I've been using GLAD with SFML for some time and I've been using GLAD's built-in function loader, gladLoadGL
which worked just fine for me. Now I'm looking at GLFW and it's saying both in their guide and on the Khronos opengl wiki that you should be using gladLoadGLLoader((GLADloadproc) glfwGetProcAddress)
instead. Is there any particular reason for it?
Is there any particular reason for it?
Using gladLoadGL
in conjunction with for example GLFW is resulting in having two code parts in the same program which basically do the same thing, without having any benefit.
For example, look at what GLFW does on Windows (it is similar on the other platforms):
_glfw.wgl.instance = LoadLibraryA("opengl32.dll");
It dynamically loads the GL library behind your back.

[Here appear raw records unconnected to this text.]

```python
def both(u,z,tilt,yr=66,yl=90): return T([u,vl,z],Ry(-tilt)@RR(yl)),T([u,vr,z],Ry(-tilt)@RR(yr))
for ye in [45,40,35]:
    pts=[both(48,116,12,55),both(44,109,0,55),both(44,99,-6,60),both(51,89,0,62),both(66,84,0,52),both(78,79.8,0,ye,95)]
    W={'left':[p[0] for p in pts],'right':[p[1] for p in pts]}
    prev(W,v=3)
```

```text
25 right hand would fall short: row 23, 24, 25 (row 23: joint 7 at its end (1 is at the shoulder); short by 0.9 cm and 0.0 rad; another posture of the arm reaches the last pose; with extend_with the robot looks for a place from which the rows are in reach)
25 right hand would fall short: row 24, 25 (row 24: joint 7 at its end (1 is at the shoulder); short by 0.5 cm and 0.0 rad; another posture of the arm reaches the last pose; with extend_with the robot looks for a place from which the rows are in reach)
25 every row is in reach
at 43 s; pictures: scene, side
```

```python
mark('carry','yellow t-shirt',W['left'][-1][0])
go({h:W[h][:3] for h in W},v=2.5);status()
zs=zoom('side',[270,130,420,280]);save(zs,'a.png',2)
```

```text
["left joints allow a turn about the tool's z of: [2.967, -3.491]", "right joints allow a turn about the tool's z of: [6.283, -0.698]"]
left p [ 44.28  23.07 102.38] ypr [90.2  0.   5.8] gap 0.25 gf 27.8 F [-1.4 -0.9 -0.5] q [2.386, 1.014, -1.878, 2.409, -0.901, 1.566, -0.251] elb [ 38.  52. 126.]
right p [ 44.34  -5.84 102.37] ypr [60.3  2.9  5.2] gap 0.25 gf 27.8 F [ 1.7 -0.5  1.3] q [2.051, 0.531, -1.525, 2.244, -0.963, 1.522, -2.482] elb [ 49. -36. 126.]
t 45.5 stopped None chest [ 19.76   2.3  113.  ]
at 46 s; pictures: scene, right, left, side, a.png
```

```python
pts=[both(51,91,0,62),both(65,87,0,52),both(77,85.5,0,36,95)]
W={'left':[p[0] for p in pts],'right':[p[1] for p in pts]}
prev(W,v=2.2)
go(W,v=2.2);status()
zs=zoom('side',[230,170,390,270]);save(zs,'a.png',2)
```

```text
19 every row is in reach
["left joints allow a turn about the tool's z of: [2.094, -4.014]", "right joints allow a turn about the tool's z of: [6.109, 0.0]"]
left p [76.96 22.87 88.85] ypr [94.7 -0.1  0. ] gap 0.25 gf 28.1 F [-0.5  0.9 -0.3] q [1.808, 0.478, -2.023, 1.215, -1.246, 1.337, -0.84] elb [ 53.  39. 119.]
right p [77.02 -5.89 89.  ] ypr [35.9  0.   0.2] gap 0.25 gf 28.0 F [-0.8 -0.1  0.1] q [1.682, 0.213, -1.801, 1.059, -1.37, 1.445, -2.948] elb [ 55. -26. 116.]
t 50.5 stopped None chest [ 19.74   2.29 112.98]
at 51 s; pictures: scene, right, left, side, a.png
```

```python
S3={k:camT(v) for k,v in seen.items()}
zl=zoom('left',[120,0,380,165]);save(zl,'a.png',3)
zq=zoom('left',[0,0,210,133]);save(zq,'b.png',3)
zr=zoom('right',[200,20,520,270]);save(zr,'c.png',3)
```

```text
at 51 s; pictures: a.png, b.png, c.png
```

And it provides an abstraction for querying OpenGL function pointers (the core ones, and extension ones, using both wglGetProcAddress
and raw GetProcAdress
).
The GL loader glad generates does the same things:
libGL = LoadLibraryW(L"opengl32.dll");
Now one might argue that loading the same shared library twice isn't a big deal, as this should result in re-using the same internal handles and is dealt by reference counting, but even so, it is just unnecessary code, and it still consumes memory and some time during initialization.
So unless you have some very specific reason for why you would need glad's code - maybe in a modified form to really do something else (like using a different GL library then the one which your system would use by default), there is no use case for this code - and it seems a reasonable recommendation to not include code which isn't needed.
As a side note: I often see projects using GLFW and GL loaders like GLAD or GLEW linking opengl32.lib
or libGL.so
at link time - this is absolutely unnecessary also, as the code will always load the libraries at runtime manually, and there should not be any GL symbols left at link time which the linker could resolve from the GL lib anyway.